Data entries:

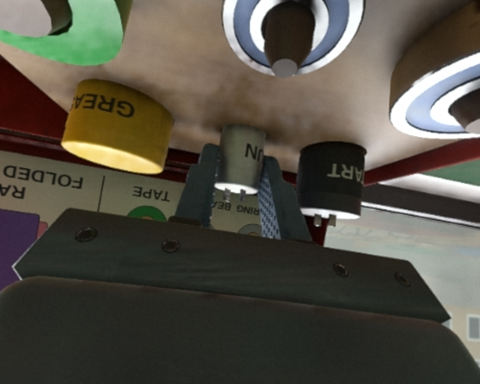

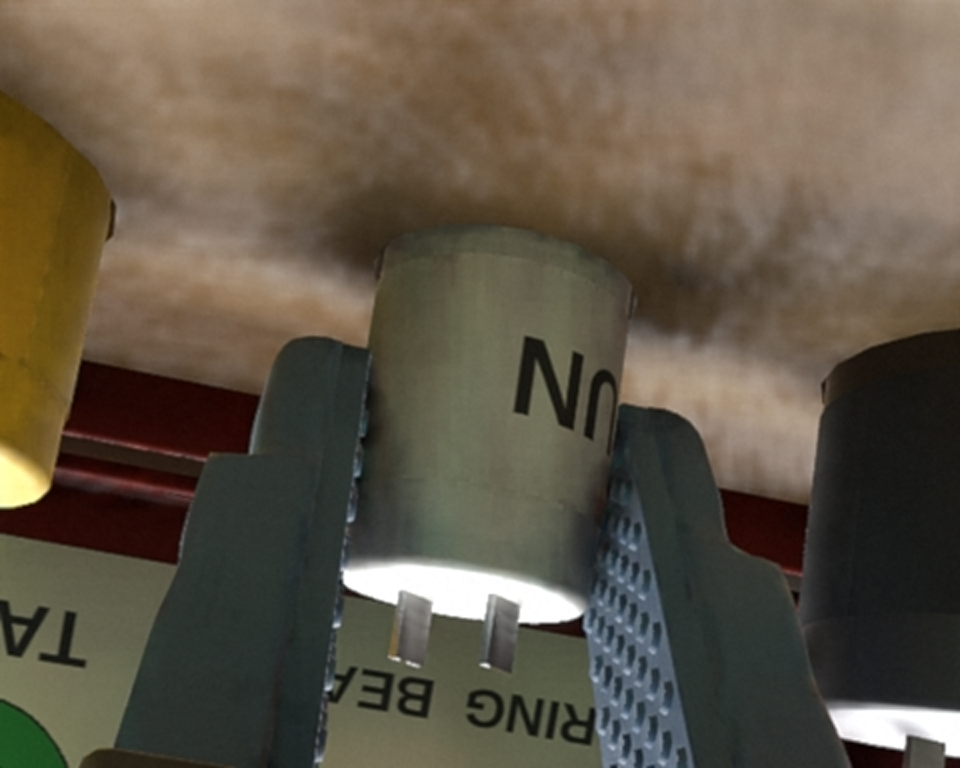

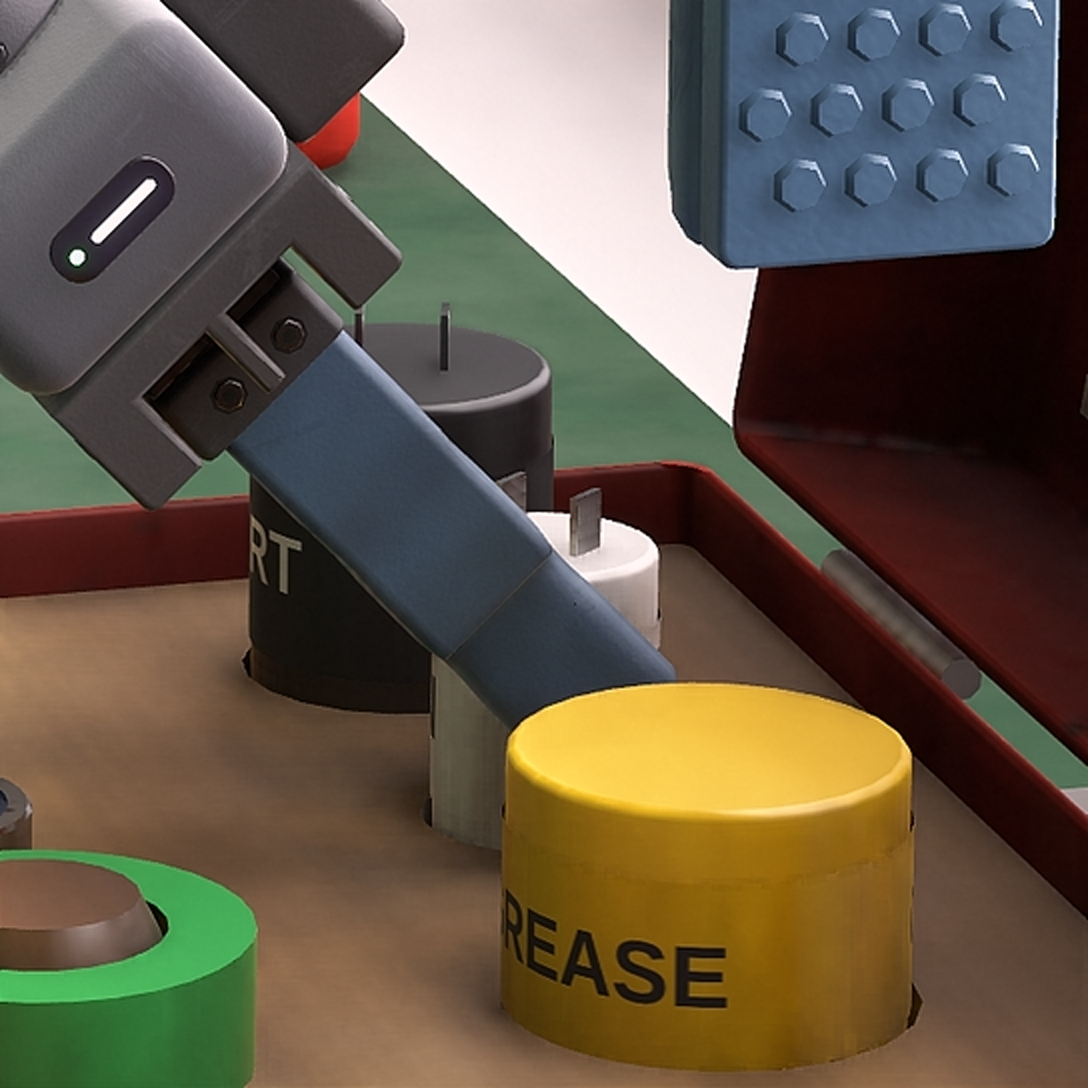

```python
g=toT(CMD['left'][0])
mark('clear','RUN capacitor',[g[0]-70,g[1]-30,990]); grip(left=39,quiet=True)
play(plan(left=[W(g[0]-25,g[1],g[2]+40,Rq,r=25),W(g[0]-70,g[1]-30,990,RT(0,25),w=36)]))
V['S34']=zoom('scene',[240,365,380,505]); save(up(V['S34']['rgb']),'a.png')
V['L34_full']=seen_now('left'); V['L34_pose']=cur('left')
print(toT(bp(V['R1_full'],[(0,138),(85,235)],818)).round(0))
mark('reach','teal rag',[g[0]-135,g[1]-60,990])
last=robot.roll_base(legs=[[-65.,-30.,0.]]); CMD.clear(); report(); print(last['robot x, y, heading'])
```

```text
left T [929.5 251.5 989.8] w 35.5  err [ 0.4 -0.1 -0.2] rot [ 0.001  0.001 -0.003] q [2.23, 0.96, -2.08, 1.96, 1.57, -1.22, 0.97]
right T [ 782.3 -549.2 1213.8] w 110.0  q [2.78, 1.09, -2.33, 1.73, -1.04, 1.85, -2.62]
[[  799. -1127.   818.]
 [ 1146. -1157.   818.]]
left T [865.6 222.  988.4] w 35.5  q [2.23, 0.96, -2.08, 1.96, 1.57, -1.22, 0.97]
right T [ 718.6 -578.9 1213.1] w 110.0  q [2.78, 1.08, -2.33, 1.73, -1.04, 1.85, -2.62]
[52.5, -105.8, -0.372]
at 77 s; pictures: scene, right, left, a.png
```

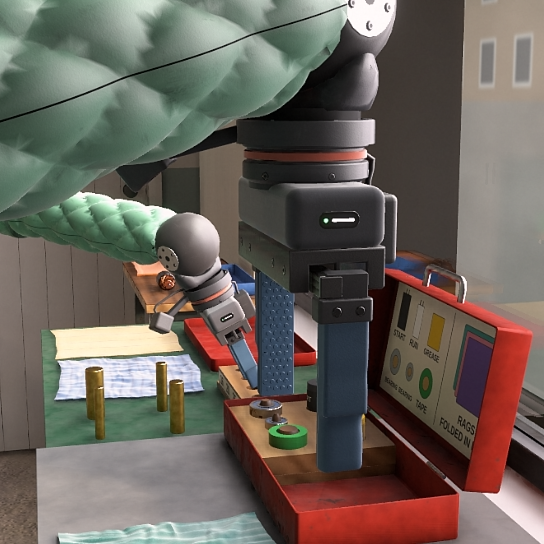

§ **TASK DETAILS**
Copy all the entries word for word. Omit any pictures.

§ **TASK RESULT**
```python
g=toT(CMD['left'][0])
mark('clear','RUN capacitor',[g[0]-70,g[1]-30,990]); grip(left=39,quiet=True)
play(plan(left=[W(g[0]-25,g[1],g[2]+40,Rq,r=25),W(g[0]-70,g[1]-30,990,RT(0,25),w=36)]))
V['S34']=zoom('scene',[240,365,380,505]); save(up(V['S34']['rgb']),'a.png')
V['L34_full']=seen_now('left'); V['L34_pose']=cur('left')
print(toT(bp(V['R1_full'],[(0,138),(85,235)],818)).round(0))
mark('reach','teal rag',[g[0]-135,g[1]-60,990])
last=robot.roll_base(legs=[[-65.,-30.,0.]]); CMD.clear(); report(); print(last['robot x, y, heading'])
```

```text
left T [929.5 251.5 989.8] w 35.5  err [ 0.4 -0.1 -0.2] rot [ 0.001  0.001 -0.003] q [2.23, 0.96, -2.08, 1.96, 1.57, -1.22, 0.97]
right T [ 782.3 -549.2 1213.8] w 110.0  q [2.78, 1.09, -2.33, 1.73, -1.04, 1.85, -2.62]
[[  799. -1127.   818.]
 [ 1146. -1157.   818.]]
left T [865.6 222.  988.4] w 35.5  q [2.23, 0.96, -2.08, 1.96, 1.57, -1.22, 0.97]
right T [ 718.6 -578.9 1213.1] w 110.0  q [2.78, 1.08, -2.33, 1.73, -1.04, 1.85, -2.62]
[52.5, -105.8, -0.372]
at 77 s; pictures: scene, right, left, a.png
```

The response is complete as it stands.